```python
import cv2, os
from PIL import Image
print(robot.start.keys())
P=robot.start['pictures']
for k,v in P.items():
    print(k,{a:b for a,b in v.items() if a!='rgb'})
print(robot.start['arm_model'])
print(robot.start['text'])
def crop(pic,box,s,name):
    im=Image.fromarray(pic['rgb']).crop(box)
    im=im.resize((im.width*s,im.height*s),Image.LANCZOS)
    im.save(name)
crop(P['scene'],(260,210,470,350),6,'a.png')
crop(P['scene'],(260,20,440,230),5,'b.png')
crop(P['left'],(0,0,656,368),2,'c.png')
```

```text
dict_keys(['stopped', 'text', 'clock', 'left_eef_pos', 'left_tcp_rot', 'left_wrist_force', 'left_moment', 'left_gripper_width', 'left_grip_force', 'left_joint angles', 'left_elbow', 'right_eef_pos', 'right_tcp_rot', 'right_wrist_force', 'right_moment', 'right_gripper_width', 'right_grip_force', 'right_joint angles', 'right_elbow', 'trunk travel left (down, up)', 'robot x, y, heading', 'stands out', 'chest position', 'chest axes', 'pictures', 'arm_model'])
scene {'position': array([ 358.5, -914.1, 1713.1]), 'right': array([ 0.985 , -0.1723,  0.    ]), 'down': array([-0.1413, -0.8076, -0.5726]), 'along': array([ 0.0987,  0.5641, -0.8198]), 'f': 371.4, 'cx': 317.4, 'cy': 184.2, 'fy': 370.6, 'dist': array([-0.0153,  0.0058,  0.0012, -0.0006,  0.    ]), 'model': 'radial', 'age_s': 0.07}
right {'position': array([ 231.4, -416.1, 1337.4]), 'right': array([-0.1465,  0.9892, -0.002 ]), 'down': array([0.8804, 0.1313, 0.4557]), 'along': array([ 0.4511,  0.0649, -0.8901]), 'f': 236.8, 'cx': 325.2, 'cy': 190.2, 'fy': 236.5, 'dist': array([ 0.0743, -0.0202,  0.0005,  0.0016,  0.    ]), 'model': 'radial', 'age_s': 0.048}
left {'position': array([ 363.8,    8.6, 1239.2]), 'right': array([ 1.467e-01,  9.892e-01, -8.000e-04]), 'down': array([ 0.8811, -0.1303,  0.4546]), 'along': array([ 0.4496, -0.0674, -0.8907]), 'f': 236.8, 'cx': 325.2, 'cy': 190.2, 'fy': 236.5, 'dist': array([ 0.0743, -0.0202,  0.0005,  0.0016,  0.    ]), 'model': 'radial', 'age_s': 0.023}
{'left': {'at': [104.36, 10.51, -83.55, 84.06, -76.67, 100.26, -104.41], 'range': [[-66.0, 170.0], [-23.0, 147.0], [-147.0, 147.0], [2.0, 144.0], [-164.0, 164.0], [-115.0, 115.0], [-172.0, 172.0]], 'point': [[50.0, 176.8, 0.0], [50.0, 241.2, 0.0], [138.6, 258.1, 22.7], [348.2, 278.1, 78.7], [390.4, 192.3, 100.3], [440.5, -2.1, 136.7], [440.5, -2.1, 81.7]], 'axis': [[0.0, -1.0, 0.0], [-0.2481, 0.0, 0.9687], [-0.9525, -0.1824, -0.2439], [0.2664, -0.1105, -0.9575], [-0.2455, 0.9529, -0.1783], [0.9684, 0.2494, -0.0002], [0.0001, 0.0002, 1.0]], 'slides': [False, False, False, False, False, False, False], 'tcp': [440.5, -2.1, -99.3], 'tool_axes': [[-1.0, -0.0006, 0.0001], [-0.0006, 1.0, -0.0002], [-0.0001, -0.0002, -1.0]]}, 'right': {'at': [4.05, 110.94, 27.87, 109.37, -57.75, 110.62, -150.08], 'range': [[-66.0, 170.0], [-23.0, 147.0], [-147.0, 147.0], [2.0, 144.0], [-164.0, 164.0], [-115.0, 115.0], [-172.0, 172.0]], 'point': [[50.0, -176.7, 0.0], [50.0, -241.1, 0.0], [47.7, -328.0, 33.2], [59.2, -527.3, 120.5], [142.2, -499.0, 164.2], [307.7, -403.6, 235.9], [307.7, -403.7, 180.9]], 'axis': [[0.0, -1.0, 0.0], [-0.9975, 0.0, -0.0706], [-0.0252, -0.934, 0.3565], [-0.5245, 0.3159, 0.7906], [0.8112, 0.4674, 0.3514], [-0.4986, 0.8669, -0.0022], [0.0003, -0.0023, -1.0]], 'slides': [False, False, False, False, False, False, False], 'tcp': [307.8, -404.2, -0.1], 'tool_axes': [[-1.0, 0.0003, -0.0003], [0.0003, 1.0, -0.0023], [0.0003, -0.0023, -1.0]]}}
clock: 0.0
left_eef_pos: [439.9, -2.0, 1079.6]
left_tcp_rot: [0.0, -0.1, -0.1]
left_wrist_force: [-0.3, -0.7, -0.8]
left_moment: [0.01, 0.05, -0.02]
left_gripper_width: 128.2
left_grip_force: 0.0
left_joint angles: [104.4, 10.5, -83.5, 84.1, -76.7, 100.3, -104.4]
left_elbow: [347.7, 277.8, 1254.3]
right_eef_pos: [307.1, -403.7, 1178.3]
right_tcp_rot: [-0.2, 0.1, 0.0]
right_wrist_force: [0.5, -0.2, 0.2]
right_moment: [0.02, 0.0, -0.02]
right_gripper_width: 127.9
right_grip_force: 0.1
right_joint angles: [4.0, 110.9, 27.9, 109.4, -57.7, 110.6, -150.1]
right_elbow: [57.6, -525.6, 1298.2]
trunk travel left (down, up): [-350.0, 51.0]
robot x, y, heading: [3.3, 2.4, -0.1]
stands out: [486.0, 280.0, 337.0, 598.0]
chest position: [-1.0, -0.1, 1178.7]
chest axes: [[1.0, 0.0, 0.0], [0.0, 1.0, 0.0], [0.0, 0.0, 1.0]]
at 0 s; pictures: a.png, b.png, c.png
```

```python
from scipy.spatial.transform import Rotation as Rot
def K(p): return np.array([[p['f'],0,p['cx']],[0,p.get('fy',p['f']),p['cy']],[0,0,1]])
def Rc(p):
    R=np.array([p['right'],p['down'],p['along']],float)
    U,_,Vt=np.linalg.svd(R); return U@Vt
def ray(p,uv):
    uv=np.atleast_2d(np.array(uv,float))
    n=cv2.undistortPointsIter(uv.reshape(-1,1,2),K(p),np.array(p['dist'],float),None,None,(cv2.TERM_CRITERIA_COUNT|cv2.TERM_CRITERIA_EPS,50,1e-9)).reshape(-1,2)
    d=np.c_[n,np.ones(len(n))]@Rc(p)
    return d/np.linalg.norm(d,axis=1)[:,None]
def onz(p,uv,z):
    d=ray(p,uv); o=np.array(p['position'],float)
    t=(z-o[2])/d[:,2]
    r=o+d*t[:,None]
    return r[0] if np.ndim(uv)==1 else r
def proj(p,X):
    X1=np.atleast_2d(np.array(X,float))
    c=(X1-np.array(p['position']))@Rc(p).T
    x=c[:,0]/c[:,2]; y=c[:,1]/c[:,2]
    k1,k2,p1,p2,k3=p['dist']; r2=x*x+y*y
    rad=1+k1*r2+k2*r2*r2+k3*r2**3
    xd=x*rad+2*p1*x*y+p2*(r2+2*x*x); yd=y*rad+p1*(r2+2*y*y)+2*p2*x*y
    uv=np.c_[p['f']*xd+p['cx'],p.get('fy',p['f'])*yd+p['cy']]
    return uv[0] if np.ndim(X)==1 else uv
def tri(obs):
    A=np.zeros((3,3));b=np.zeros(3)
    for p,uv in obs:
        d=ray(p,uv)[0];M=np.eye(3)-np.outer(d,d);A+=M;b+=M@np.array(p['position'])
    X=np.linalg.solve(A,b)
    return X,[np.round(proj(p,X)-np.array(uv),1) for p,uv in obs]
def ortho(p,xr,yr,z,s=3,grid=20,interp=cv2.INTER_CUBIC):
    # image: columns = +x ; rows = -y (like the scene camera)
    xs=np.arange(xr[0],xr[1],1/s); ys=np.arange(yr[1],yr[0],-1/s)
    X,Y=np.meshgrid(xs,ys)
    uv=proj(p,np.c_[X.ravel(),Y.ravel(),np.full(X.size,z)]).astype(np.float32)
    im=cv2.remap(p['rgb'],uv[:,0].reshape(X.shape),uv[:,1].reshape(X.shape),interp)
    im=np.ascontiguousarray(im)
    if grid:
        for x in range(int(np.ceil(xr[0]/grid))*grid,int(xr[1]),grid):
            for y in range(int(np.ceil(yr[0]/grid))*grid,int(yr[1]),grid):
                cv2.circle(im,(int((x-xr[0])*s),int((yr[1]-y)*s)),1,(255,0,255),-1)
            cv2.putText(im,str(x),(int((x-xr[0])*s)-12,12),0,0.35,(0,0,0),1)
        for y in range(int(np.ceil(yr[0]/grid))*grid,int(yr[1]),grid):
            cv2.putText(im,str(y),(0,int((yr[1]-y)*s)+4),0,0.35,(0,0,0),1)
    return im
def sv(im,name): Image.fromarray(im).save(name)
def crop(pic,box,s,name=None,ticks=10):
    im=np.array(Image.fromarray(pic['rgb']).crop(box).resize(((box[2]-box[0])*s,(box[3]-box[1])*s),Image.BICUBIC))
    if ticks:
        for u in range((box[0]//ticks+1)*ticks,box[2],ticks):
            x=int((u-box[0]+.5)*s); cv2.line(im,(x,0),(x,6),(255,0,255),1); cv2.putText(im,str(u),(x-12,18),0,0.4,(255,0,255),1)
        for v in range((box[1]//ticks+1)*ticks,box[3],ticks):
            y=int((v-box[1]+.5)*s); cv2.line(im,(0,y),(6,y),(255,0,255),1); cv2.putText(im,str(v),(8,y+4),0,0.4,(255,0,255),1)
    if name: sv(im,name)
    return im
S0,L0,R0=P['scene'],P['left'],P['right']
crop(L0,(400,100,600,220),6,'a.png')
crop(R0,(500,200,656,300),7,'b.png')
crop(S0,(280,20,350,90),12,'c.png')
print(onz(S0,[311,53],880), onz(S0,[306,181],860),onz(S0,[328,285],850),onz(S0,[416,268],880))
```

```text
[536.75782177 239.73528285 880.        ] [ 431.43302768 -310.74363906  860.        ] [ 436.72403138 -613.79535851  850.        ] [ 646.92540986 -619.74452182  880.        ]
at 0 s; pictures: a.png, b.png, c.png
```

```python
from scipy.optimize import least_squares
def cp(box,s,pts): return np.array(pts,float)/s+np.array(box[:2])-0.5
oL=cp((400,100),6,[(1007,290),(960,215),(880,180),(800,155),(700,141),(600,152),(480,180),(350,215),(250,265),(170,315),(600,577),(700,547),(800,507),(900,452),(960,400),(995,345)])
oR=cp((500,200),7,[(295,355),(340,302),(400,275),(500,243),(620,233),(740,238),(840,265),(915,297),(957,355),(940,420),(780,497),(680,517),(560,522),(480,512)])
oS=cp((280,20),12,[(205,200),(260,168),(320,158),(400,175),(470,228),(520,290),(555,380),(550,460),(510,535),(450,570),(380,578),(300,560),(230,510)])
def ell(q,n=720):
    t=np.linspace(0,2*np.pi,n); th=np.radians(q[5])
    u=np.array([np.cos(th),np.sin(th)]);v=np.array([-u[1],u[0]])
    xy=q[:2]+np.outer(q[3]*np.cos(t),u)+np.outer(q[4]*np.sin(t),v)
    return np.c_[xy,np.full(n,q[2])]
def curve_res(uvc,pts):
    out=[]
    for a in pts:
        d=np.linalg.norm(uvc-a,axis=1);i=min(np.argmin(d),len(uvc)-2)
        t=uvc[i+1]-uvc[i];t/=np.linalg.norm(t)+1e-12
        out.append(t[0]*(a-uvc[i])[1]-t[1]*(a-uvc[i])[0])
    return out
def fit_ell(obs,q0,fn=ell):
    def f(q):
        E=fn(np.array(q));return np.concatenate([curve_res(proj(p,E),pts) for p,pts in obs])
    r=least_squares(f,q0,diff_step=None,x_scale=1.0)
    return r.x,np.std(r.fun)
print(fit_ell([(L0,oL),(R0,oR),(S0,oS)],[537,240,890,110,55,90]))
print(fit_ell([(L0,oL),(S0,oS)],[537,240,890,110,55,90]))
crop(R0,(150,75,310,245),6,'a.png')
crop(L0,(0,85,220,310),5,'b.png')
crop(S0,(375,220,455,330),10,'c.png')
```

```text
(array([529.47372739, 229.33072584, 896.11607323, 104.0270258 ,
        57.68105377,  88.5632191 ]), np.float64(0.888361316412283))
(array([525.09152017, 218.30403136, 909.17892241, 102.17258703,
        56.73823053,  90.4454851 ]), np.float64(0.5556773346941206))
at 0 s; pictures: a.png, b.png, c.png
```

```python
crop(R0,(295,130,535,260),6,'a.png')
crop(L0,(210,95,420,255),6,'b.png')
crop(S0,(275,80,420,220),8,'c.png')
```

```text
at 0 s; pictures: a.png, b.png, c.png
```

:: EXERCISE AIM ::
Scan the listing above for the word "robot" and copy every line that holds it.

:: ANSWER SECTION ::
print(robot.start.keys())
P=robot.start['pictures']
print(robot.start['arm_model'])
print(robot.start['text'])
dict_keys(['stopped', 'text', 'clock', 'left_eef_pos', 'left_tcp_rot', 'left_wrist_force', 'left_moment', 'left_gripper_width', 'left_grip_force', 'left_joint angles', 'left_elbow', 'right_eef_pos', 'right_tcp_rot', 'right_wrist_force', 'right_moment', 'right_gripper_width', 'right_grip_force', 'right_joint angles', 'right_elbow', 'trunk travel left (down, up)', 'robot x, y, heading', 'stands out', 'chest position', 'chest axes', 'pictures', 'arm_model'])
robot x, y, heading: [3.3, 2.4, -0.1]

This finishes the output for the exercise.